When I set out to do this weird, meandering little philosophy mini-series, I have to admit I wasn’t overly sure what the third one would be. Psychological Egoism and Determinism were dead set, unassailable choices. I actually started writing about Solipsism but found that I just couldn’t agree with it on the same level, so that got canned. It wasn’t until this morning that I managed to settle on an idea, so you’ll have to bear with it if it seems a little cramped and maybe not the most thought-through thing you’ve ever read (or skimmed over and told all your friends you read).
To explain, allow me to introduce you all to the most important cookbook you never knew you needed. This might make sense by the end, I promise.
The Hungover Cookbook recommends a number of dishes to the reader based on what type of hangover they are suffering from, using PG Wodehouse’s six classifications of hangovers. It’s brilliant. I have no idea if it works as I’m usually too feeble to cook anything, but it’s great at giving me an idea of what takeaway I want to try and stomach each fine Sunday that rolls around.
Anyway, hangover types. In my more youthful days I was definitely a cement mixer (read: nausea, oh God the nausea). These days, I tend to be somewhere between a broken compass and a comet (read: confused by everything and everyone, away with the fairies). Many of my mid-twenties hangovers have been spent in a haze of existential pondering. I might be a less competent human than Homer Simpson when drunk, but the day after I become a new-age Sartre.
As I was wallowing in fugue and crisis this morning, I clocked it: Existential Nihilism (because Sunday evenings are never bloody cheery in the Half-Rust world). That’s what I will write about, thought me, and so I did.
Existential Nihilism, or really any variety of Nihilism, tends to get a bit of a short shrift from many who dismiss it as unnecessarily angsty. Unfortunately for them I love angsty things. Take a look at my CD collection sometime, you’ll see it’s true. Existential Nihilism is the idea, or belief, that life has no point. None, nada, nil. Existence has no value or purpose; it simply is, because it is. Something like that, anyway. There’s quite a lot of argument as to what ground exactly Existential Nihilism covers, and what is just Existentialism or what is just Nihilism, but that’s how I’d define my idea of it.

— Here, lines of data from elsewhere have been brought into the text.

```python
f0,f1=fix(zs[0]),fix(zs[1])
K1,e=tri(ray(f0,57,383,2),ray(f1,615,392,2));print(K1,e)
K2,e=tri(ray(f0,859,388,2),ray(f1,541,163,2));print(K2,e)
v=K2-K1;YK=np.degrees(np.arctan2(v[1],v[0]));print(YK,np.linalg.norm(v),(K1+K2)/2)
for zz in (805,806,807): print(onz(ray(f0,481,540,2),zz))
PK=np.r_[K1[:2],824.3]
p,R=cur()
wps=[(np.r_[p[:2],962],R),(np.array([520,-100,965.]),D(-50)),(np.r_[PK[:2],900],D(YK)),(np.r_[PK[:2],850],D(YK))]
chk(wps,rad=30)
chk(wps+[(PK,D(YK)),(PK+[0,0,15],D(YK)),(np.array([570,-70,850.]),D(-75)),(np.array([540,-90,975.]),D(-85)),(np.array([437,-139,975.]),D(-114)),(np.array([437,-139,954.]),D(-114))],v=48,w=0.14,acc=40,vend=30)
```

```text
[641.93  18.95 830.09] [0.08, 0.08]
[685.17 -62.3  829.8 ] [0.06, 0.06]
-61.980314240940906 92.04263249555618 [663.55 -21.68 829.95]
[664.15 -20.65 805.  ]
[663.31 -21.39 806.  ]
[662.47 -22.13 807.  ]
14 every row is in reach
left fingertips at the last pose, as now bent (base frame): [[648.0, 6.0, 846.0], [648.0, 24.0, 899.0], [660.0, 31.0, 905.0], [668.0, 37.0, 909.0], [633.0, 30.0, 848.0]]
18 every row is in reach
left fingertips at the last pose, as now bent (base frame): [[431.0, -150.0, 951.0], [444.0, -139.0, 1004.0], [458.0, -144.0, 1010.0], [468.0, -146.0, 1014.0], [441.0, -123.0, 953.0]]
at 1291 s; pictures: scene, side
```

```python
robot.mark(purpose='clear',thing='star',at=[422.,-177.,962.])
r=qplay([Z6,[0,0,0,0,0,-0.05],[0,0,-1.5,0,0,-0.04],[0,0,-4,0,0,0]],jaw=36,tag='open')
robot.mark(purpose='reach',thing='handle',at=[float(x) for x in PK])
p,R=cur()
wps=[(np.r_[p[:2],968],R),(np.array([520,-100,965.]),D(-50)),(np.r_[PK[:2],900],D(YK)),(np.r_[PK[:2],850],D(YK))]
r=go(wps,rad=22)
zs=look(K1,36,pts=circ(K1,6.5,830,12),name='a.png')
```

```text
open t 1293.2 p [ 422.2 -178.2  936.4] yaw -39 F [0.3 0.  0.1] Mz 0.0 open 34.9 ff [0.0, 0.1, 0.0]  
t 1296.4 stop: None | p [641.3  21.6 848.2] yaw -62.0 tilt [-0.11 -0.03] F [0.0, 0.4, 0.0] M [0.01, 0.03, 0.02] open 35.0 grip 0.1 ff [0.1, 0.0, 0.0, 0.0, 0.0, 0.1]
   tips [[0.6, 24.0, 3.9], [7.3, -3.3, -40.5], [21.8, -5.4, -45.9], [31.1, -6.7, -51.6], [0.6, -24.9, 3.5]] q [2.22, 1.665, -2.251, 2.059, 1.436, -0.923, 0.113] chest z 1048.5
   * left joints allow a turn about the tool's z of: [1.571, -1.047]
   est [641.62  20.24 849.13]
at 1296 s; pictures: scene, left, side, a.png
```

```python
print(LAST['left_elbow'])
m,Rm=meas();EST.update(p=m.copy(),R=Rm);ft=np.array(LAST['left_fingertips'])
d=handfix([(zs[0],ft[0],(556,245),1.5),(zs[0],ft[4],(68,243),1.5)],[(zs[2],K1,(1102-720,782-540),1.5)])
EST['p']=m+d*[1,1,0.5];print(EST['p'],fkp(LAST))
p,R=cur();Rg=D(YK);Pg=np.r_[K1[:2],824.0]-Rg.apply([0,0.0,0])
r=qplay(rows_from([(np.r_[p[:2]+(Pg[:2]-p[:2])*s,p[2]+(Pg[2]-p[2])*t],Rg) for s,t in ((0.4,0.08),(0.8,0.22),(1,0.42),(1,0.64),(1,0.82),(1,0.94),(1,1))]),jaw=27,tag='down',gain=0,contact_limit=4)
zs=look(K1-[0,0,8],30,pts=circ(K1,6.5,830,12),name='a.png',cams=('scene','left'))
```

Think about it: what can you actually define as the point of being alive? You didn’t intend it, it’s not something you chose. What great purpose do you serve? Obviously, this is a train of thought that lends itself very well to the depressed. I spent years wondering what the point was of life, because it wasn’t becoming abundantly clear to me. It was a constant struggle of mine to try and define some point to life and existence – there had to be some kind of point, because if there wasn’t, then why was I continuing to struggle through life; why not just take an early exit? Having typed and retyped it, I still can’t come up with a brilliantly eloquent way to say that I saw no value in existence. It was just something we did.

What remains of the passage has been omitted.